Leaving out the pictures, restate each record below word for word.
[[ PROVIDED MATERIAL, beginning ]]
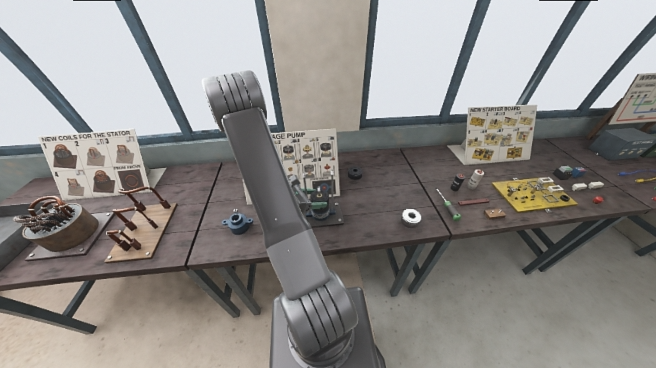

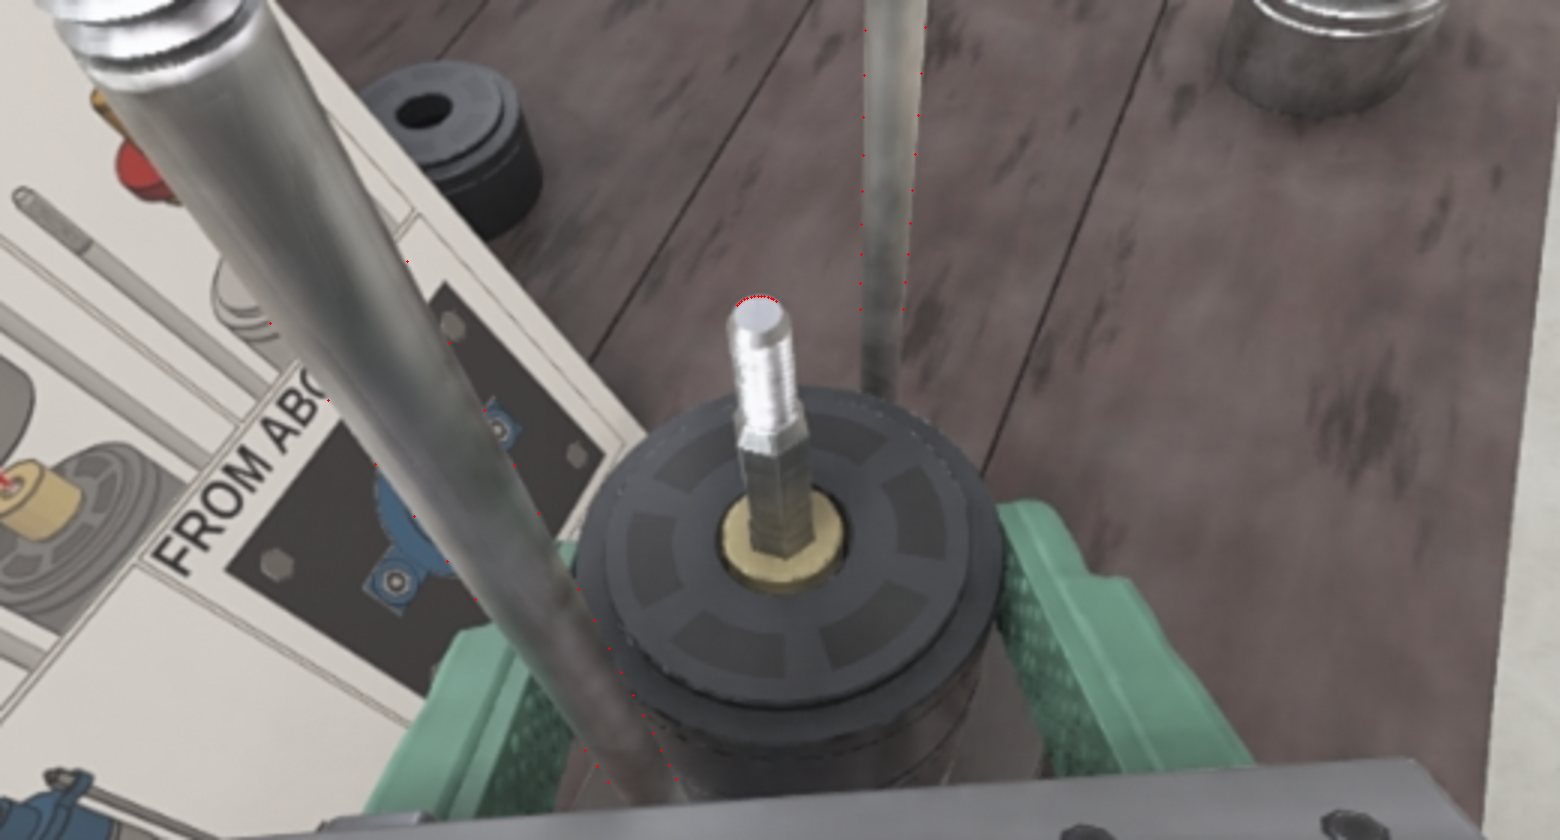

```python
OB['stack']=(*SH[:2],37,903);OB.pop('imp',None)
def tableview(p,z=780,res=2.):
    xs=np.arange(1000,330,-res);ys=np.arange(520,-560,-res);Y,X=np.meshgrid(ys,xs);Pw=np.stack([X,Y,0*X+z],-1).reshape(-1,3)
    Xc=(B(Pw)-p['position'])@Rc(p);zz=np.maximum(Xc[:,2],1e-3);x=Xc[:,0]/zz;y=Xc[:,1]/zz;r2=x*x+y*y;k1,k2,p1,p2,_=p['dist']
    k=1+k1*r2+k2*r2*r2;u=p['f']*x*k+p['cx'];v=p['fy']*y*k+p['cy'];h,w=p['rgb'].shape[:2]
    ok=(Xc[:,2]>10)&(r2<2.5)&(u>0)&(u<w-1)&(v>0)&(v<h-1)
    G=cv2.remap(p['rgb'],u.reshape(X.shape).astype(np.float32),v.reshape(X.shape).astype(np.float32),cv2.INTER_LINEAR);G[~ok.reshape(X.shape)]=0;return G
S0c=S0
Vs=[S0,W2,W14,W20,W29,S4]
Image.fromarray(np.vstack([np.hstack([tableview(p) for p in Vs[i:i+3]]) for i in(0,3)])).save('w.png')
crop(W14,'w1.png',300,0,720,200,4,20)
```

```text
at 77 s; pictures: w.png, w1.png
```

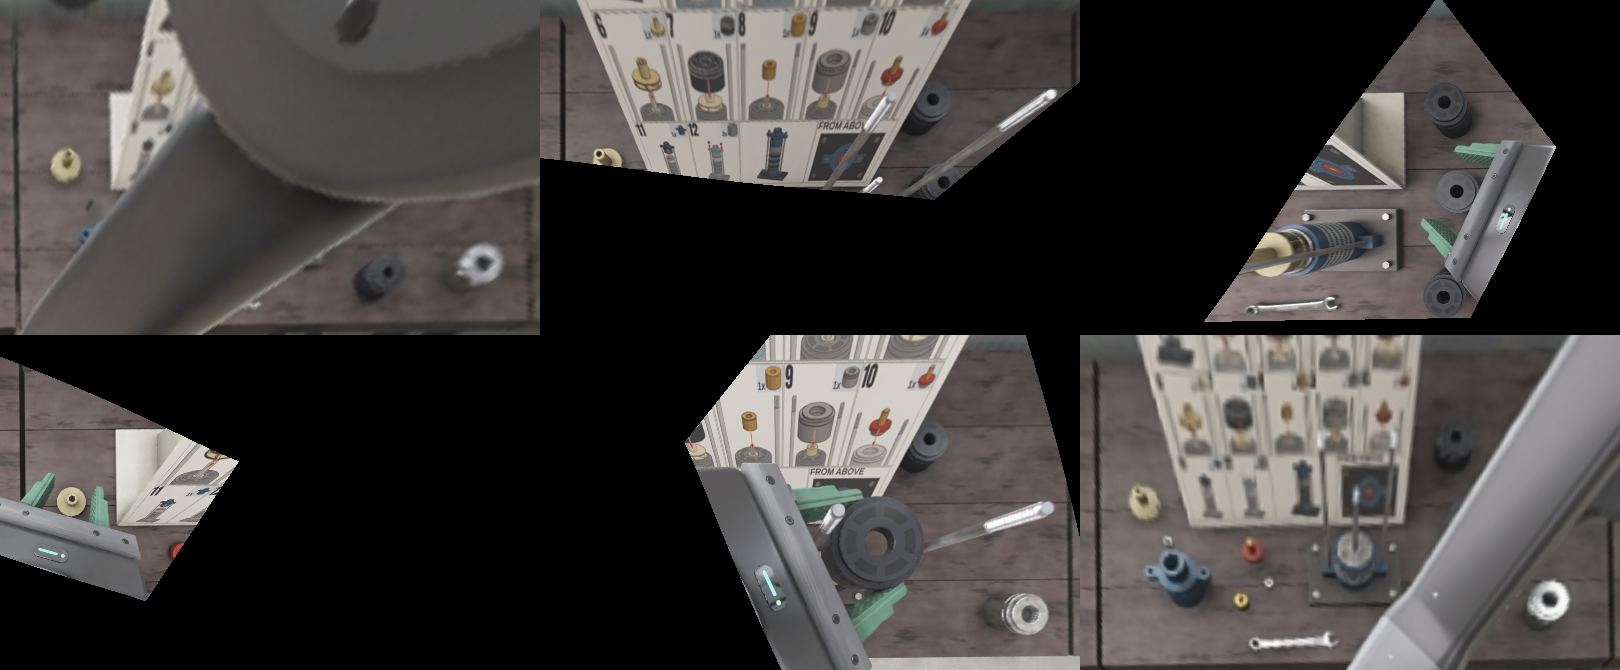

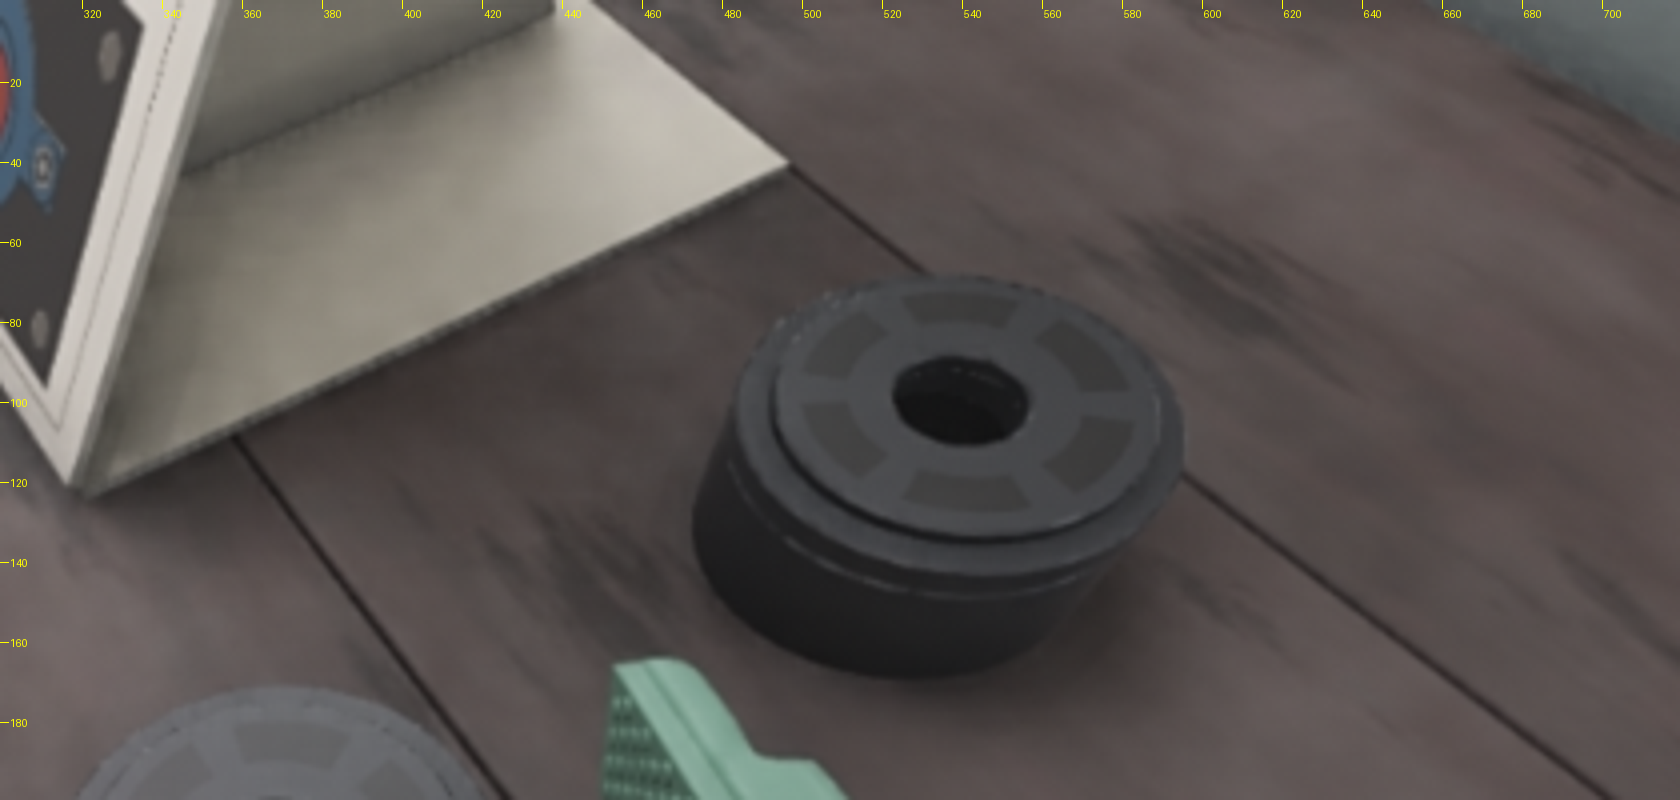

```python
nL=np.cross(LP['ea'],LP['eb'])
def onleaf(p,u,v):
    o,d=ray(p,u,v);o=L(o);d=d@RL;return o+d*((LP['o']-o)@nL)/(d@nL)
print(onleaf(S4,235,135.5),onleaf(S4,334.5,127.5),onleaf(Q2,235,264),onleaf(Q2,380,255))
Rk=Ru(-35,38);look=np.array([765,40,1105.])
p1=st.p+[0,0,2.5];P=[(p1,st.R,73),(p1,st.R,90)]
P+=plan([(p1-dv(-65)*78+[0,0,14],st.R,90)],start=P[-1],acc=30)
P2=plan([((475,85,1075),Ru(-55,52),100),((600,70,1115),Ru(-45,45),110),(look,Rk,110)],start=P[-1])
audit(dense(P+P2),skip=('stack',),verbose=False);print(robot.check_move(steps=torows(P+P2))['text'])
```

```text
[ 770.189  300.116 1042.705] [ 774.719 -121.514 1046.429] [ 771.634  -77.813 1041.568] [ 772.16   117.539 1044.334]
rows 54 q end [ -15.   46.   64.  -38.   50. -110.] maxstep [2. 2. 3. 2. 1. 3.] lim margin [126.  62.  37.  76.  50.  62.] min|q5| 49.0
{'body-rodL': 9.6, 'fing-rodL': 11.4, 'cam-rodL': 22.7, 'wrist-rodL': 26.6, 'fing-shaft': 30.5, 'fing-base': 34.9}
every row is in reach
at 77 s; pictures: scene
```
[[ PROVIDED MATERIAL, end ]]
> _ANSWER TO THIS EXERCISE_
```python
OB['stack']=(*SH[:2],37,903);OB.pop('imp',None)
def tableview(p,z=780,res=2.):
    xs=np.arange(1000,330,-res);ys=np.arange(520,-560,-res);Y,X=np.meshgrid(ys,xs);Pw=np.stack([X,Y,0*X+z],-1).reshape(-1,3)
    Xc=(B(Pw)-p['position'])@Rc(p);zz=np.maximum(Xc[:,2],1e-3);x=Xc[:,0]/zz;y=Xc[:,1]/zz;r2=x*x+y*y;k1,k2,p1,p2,_=p['dist']
    k=1+k1*r2+k2*r2*r2;u=p['f']*x*k+p['cx'];v=p['fy']*y*k+p['cy'];h,w=p['rgb'].shape[:2]
    ok=(Xc[:,2]>10)&(r2<2.5)&(u>0)&(u<w-1)&(v>0)&(v<h-1)
    G=cv2.remap(p['rgb'],u.reshape(X.shape).astype(np.float32),v.reshape(X.shape).astype(np.float32),cv2.INTER_LINEAR);G[~ok.reshape(X.shape)]=0;return G
S0c=S0
Vs=[S0,W2,W14,W20,W29,S4]
Image.fromarray(np.vstack([np.hstack([tableview(p) for p in Vs[i:i+3]]) for i in(0,3)])).save('w.png')
crop(W14,'w1.png',300,0,720,200,4,20)
```

```text
at 77 s; pictures: w.png, w1.png
```



```python
nL=np.cross(LP['ea'],LP['eb'])
def onleaf(p,u,v):
    o,d=ray(p,u,v);o=L(o);d=d@RL;return o+d*((LP['o']-o)@nL)/(d@nL)
print(onleaf(S4,235,135.5),onleaf(S4,334.5,127.5),onleaf(Q2,235,264),onleaf(Q2,380,255))
Rk=Ru(-35,38);look=np.array([765,40,1105.])
p1=st.p+[0,0,2.5];P=[(p1,st.R,73),(p1,st.R,90)]
P+=plan([(p1-dv(-65)*78+[0,0,14],st.R,90)],start=P[-1],acc=30)
P2=plan([((475,85,1075),Ru(-55,52),100),((600,70,1115),Ru(-45,45),110),(look,Rk,110)],start=P[-1])
audit(dense(P+P2),skip=('stack',),verbose=False);print(robot.check_move(steps=torows(P+P2))['text'])
```

```text
[ 770.189  300.116 1042.705] [ 774.719 -121.514 1046.429] [ 771.634  -77.813 1041.568] [ 772.16   117.539 1044.334]
rows 54 q end [ -15.   46.   64.  -38.   50. -110.] maxstep [2. 2. 3. 2. 1. 3.] lim margin [126.  62.  37.  76.  50.  62.] min|q5| 49.0
{'body-rodL': 9.6, 'fing-rodL': 11.4, 'cam-rodL': 22.7, 'wrist-rodL': 26.6, 'fing-shaft': 30.5, 'fing-base': 34.9}
every row is in reach
at 77 s; pictures: scene
```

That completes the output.